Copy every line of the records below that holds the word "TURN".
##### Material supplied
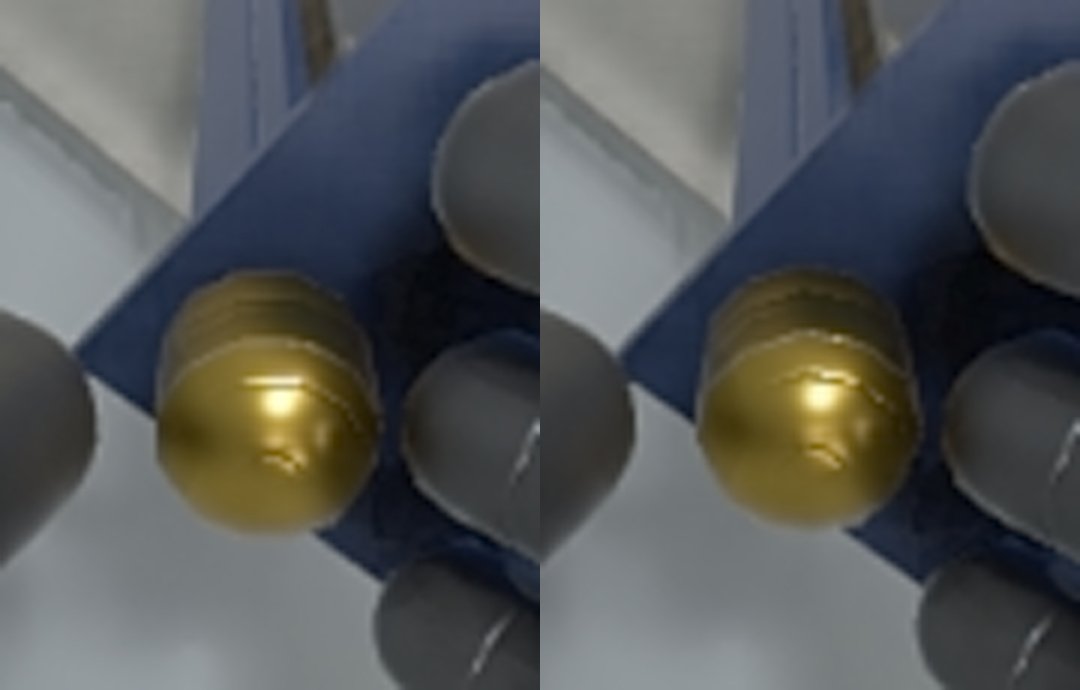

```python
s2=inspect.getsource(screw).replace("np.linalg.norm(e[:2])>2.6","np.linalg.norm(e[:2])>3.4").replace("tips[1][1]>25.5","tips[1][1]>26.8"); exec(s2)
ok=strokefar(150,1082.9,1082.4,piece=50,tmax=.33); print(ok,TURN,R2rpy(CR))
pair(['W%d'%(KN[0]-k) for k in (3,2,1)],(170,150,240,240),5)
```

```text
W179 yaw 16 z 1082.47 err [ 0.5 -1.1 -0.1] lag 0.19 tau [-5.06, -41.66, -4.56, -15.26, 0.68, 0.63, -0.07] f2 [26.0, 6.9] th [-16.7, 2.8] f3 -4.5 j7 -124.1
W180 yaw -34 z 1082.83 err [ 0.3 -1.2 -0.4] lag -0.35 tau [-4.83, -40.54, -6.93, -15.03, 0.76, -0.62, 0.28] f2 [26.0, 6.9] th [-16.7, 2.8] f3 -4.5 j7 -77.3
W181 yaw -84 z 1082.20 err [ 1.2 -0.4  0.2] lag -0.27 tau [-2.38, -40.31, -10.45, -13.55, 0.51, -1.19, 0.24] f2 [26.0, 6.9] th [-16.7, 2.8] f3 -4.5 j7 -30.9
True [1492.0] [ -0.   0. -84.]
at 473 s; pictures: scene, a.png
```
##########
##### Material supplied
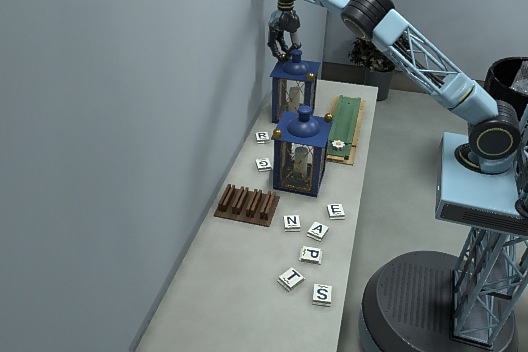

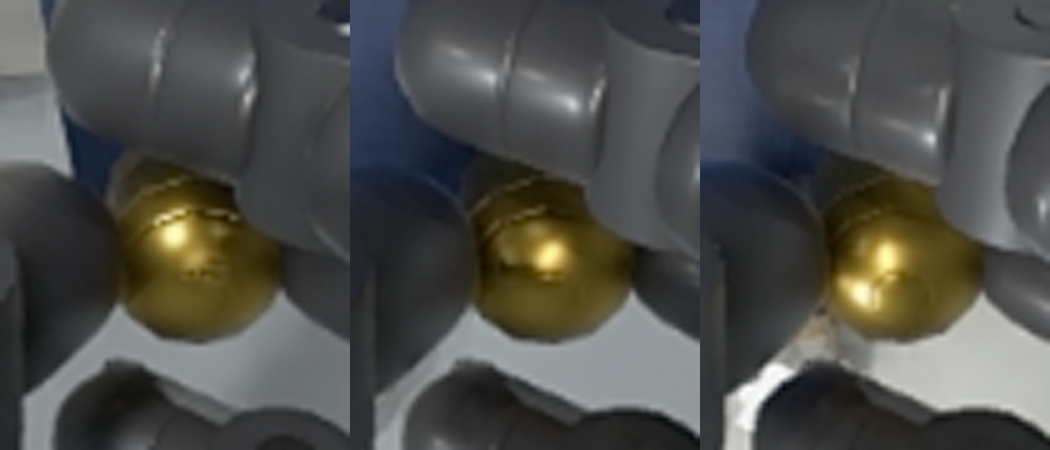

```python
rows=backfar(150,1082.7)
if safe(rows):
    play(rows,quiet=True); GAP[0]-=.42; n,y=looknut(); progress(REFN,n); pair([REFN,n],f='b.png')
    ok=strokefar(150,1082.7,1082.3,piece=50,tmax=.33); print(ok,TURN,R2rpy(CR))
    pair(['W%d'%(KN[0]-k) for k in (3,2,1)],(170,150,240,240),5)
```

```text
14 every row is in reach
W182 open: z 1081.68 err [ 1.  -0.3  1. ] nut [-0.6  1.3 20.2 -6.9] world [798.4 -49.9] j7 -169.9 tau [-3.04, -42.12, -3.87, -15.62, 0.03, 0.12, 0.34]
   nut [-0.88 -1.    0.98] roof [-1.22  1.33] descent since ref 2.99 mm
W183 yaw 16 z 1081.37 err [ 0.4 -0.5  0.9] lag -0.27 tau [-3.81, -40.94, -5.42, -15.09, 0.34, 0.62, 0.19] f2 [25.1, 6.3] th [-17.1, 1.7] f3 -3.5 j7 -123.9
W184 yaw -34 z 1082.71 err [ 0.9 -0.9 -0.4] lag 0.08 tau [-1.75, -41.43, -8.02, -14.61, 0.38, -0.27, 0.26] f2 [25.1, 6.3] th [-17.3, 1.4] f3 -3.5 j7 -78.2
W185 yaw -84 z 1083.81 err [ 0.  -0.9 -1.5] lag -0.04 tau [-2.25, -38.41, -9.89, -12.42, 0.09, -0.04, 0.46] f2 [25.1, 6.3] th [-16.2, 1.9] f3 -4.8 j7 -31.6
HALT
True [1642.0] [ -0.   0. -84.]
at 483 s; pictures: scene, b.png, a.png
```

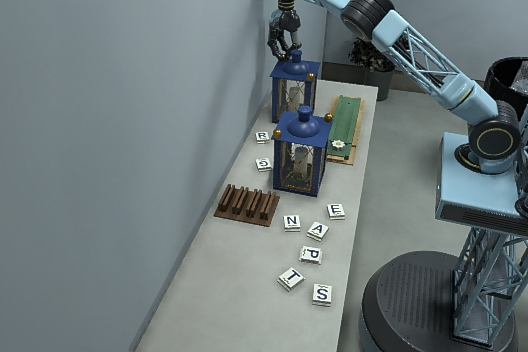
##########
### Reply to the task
ok=strokefar(150,1082.9,1082.4,piece=50,tmax=.33); print(ok,TURN,R2rpy(CR))
    ok=strokefar(150,1082.7,1082.3,piece=50,tmax=.33); print(ok,TURN,R2rpy(CR))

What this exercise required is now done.